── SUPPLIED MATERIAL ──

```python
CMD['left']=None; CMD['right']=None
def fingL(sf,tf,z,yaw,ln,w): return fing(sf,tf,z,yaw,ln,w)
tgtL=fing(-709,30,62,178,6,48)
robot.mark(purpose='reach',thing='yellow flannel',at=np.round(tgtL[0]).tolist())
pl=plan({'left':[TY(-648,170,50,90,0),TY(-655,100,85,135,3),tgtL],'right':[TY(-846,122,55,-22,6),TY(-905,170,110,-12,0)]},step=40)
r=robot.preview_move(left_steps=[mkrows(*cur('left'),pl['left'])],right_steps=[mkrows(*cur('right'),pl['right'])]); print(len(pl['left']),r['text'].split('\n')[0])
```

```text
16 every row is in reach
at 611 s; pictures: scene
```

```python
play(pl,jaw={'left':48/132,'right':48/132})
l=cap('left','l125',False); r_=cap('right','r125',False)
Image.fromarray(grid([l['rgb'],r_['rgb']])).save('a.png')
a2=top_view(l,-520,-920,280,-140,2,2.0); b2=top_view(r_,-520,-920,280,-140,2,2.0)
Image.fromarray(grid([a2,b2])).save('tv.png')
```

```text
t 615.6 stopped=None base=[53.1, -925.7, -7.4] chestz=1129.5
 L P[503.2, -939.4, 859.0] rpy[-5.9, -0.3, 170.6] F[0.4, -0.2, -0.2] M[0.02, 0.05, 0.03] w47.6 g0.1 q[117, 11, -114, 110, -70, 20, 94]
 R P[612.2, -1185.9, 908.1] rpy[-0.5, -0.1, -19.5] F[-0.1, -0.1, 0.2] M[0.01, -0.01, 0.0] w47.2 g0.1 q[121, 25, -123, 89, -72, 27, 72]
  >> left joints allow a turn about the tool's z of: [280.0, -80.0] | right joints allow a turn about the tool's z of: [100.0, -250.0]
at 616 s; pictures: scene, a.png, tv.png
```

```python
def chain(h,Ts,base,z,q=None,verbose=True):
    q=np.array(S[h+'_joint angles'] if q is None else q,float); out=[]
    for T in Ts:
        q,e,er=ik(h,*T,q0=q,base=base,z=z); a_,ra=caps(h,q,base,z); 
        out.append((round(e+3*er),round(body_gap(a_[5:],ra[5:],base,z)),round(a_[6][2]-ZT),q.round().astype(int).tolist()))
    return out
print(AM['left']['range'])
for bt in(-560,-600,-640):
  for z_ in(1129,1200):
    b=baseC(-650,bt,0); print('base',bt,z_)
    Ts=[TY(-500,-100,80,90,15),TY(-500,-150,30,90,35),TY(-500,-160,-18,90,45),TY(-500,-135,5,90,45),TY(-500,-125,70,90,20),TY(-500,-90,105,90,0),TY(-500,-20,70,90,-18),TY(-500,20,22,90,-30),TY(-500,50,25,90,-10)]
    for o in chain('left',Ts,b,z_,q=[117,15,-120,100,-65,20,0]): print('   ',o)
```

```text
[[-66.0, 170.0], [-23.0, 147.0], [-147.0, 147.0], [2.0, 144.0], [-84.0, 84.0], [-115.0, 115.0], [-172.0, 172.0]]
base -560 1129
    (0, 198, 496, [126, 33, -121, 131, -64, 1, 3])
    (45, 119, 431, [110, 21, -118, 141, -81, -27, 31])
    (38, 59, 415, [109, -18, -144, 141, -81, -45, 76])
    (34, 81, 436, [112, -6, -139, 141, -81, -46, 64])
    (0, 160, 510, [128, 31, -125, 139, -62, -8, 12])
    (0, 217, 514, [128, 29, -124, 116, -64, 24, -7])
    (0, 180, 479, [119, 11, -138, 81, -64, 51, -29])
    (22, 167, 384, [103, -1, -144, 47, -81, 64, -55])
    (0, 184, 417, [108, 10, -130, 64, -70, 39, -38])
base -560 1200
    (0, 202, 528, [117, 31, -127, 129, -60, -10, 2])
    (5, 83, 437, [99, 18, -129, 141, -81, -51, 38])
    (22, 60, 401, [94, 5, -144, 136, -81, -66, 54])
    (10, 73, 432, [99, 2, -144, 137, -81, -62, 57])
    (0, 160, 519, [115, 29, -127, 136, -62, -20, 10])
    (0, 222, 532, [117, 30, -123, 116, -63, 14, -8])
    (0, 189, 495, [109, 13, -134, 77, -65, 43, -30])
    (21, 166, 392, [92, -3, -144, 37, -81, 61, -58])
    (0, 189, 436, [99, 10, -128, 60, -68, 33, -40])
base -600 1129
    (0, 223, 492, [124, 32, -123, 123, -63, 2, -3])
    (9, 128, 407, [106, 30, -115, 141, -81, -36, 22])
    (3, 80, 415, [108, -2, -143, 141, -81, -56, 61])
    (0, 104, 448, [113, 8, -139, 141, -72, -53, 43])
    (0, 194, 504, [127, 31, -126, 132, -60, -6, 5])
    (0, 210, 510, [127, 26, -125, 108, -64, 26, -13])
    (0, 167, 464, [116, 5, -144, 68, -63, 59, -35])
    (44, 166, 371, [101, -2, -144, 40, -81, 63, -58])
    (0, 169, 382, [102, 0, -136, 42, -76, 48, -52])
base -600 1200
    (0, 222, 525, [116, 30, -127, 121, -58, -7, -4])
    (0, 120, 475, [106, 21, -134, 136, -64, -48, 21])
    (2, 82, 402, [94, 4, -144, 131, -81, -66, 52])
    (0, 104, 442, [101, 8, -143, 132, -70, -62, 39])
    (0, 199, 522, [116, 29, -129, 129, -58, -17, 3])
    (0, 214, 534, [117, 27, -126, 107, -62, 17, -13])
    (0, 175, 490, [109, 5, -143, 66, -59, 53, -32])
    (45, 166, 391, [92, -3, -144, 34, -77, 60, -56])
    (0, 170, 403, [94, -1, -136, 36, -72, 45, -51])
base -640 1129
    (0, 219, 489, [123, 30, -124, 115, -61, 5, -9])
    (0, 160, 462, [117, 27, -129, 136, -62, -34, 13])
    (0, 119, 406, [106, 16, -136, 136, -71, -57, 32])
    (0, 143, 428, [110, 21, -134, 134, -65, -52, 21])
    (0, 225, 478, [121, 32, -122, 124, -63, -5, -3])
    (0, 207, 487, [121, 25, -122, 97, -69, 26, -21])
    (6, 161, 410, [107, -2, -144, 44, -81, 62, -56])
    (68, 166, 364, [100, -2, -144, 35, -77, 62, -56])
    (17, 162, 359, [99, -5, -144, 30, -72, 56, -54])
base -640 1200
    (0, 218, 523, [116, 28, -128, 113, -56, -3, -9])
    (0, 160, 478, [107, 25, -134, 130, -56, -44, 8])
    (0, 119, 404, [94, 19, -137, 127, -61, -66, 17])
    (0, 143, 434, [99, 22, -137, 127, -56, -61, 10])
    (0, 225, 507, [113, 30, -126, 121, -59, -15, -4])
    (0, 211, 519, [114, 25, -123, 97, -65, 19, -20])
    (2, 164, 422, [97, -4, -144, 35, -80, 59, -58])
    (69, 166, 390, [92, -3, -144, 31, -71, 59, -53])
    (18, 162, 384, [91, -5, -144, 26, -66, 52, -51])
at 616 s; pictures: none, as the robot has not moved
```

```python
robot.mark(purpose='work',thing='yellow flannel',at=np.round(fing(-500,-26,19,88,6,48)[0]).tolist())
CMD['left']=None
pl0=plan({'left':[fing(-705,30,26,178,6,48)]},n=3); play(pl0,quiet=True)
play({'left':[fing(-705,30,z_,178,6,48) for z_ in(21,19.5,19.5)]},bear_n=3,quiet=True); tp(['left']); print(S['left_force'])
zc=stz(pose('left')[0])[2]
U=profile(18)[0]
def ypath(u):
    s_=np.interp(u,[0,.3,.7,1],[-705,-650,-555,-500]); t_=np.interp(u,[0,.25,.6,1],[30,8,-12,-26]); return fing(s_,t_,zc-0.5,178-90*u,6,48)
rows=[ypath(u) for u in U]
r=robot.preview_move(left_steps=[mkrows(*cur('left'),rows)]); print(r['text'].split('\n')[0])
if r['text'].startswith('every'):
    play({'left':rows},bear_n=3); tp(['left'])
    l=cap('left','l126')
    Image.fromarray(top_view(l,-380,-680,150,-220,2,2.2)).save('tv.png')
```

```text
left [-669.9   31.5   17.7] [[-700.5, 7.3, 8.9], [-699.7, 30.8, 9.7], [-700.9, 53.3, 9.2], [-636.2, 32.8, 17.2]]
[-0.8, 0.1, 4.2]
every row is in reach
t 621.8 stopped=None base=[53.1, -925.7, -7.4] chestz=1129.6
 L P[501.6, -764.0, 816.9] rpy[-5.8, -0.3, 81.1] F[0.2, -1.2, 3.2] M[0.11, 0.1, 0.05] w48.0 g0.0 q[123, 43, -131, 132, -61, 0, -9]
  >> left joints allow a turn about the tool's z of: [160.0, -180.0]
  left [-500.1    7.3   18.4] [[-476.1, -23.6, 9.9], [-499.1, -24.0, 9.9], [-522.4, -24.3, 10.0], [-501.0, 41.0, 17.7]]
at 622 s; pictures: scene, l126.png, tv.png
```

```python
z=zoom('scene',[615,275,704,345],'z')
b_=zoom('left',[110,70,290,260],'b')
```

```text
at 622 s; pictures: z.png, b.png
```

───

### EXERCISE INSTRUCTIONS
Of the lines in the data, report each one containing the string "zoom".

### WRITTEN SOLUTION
z=zoom('scene',[615,275,704,345],'z')
b_=zoom('left',[110,70,290,260],'b')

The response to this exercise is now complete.